Тоха посмотрел на портрет: молодой человек на фото задорно улыбался. «Наверное, специально для матери фотографировался», – подумалось Тохе. Его отец тоже был красивым в молодости: карие глаза, светлые волосы на макушке, которые к вискам и затылку переходили в тёмные. Всё это досталось Тохе по наследству.

– А отчего, вы думаете, мой отец запил? – спросил Тоха.

– Ну, мы с тобой ещё столько чая не выпили, чтоб я тебе рассказала, – сказала Саввиха. – Тут ведь много всякого враз сошлось. Как-нить потом поговорим об этом, рано тебе ещё…

Тоха насупился было («Ничё себе рано, я уже почти взрослый!»), но вспомнил, зачем пришёл. Ему хотелось закончить поскорее со всякими ремонтами и перейти к главному.

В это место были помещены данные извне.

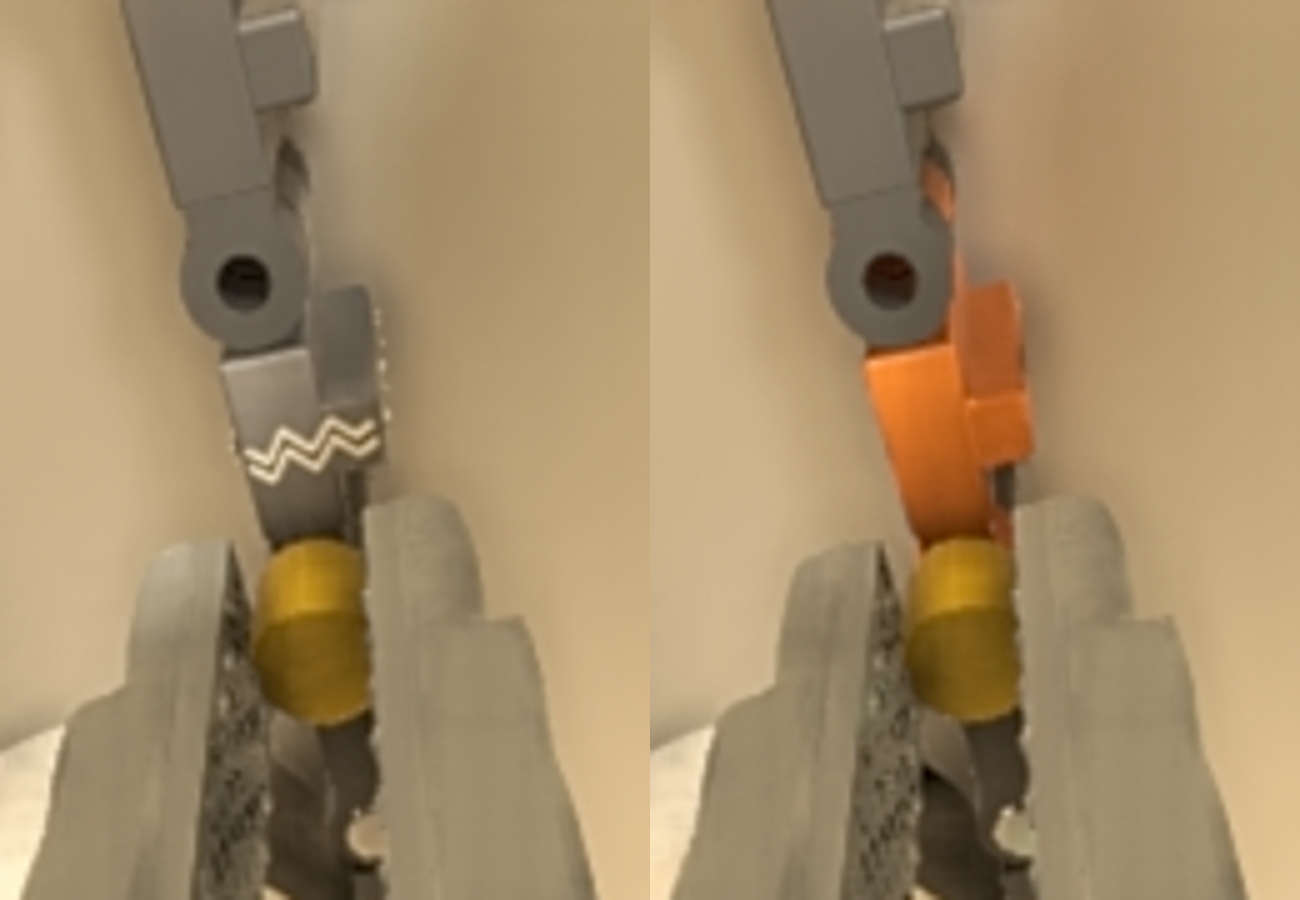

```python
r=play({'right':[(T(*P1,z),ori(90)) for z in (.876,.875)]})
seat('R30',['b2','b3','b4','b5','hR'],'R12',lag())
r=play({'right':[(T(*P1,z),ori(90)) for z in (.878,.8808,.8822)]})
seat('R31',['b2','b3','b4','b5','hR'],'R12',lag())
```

Тоха пил чай – а он у Саввихи был особенный, травяной, магазинные она, видимо, никогда не покупала. В чашке плавала разбухшая ягода шиповника и пара каких-то листиков. Допил, поблагодарил, поднялся.

– Баба Саввиха, давайте показывайте, что тут у вас надо сделать.

– Да у меня тоже кой-какой инструмент есть, если надо что – бери во дворе, – сказала она и повела Тоху из избы.

Тоха вкрутил лампочку в коридоре, прибил несколько штакетин к забору – крепко, чтоб навсегда, нарубил колышков для помидоров из старых досок, натаскал торф в теплицу из кучи в дальнем углу небольшого картофельного поля.

– А, да, Антон, ещё бы надо замок повесить на овине. – Саввиха махнула рукой в сторону старой постройки на пустыре через дорогу. – Такой, знаешь, покрепче замок. Кто-то ходить туда повадился, а я там травы сушу, непорядок, как бы не испортили.

– Баба Саввиха, простите меня, это я туда пару раз недавно заходил, – признался Тоха. – Но я ничего плохого там не делал.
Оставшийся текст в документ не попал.